A la suite de rencontres fortuites, "plus ou moins animées", entre chasseurs et promeneurs dans le Massif de l'Hautil, il nous a été demandé de rappeler certaines particularités concernant cette forêt.
CHASSEURS : Dans la partie Trielloise et Chantelouvaise du massif de l'Hautil, 500 ha de forêt sont exploités alternativement sur les 2 communes par la société de chasse locale. La période de chasse y est fixée chaque année du 1er samedi de novembre au dernier samedi de février, l'après-midi aux heures diurnes seulement.
Il s'agit de battues administratives sous contrôle de la Préfecture et de l'ONF. Les chasseurs sont Chantelouvais ou Triellois. Ils bénéficient d'une autorisation spéciale Préfectorale. L'accès de la zone se fait sous leur propre responsabilité.
lutte contre la prolifération des sangliers: Un prélèvement sélectif annuel est en effet nécessaire pour éviter la prolifération des sangliers qui causent d'énormes dégâts dans les cultures alentour. Il s'agit surtout de mâles (sujets âgés). Les femelles et les marcassins sont épargnés afin de conserver la pérennité de l'espèce. Durant cette période, une surveillance accrue contre le braconnage est exercée (biches et cerfs tués par des gens du voyage sans permis en 2006, 2007 et 2008).
Lutte contre la prolifération du renard: là encore la chasse est indispensable. La population des renards doit être contrôlée. En effet, cet animal est victime de façon récurrente d'une maladie : l’échinococcose alvéolaire , plus communément appelée "maladie du renard". Maladie rare mais potentiellement grave, elle provoque chez l’homme des lésions nécrotiques au niveau du foie qui peuvent engager le pronostic vital du patient. La maladie évolue lentement et les signes cliniques apparaissent de 5 à 15 ans après infestation. Les battues, autorisées par arrêté municipal au niveau de la plaine, entre Chanteloup et Triel, ont lieu 2 journées en semaine en hiver.

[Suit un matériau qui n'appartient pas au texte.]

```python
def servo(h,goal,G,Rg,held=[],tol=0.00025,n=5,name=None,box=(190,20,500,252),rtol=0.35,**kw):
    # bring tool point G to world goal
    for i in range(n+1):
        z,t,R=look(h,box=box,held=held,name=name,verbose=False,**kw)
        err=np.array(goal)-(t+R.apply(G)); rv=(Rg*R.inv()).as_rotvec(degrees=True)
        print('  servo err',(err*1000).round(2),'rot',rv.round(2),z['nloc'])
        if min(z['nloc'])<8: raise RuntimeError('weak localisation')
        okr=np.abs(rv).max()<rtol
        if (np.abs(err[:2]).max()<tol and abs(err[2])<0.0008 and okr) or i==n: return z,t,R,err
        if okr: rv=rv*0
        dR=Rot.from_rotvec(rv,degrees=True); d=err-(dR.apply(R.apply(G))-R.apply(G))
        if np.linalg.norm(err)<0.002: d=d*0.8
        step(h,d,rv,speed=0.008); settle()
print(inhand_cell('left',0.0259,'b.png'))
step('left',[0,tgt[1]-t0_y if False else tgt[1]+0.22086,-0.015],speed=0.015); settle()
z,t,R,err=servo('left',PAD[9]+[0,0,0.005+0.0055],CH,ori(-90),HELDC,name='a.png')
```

PROMENEURS ET VETETISTES :le danger est bien réel. Il est signalé par des pancartes un peu partout. Malheureusement, nous constatons chaque week-end la présence de personnes de toute la région qui ne tiennent aucun compte de ces avertissements.
Rappelons qu'en cas d'accident dans le massif, seul le service G.R.I.M.P du S.D.I.S (sapeurs-pompiers spécialisés en milieu périlleux) est autorisé à intervenir sur place. 7 accidents en 5 ans, heureusement non mortels, sont à déplorer. Il s'agit pour l'essentiel de cyclistes blessés tombés dans un fontis et pour un cas, d'un ramasseur de champignons. Aucun d'entre eux n'a pu remonter du fond de l'effondrie par ses propres moyens. Une chance que des témoins aient entendu leurs cris.
Pour information, il faut savoir qu'une intervention du G.R.I.M.P coûte en moyenne entre 5 et 10.000 Euros.
Bien que non communale, appartenant à une multitude de propriétaires privés, cette forêt réputée très dangereuse est interdite aux promeneurs par arrêté municipal depuis l'effondrement de 1991 qui a coûté la vie à un jeune homme de 20 ans disparu dans un fontis, avec 3 caravanes et qui n'a jamais été retrouvé.
Donnant le faux aspect d'un endroit tranquille, la forêt recèle en son sous-sol un réseau serré de plus de 100kms de galeries en profondeur (jusqu'à 70 mètres) qui menacent de s'effondrer à tout moment. On peut assimiler la formation d'un fontis à un gigantesque sablier. Il suffit de quelques secondes pour qu'il se transforme en un piège mortel. On recense déjà plus de 300 fontis dans le massif de l'Hautil dont certains font près de 30 m de diamètre et 10m de profondeur. De nouveaux trous se font jour chaque année.
Pour se rendre compte des dangers encourus, les personnes intéressées par ce problème peuvent consulter en mairie la carte des carrières de gypse qui y ont été exploitées durant plus d'un siècle. Les téméraires doivent savoir qu'ils ne sont pas à l'abri d'un nouveau drame. Souhaitons que la lecture de ces lignes les amène à réfléchir aux conséquences.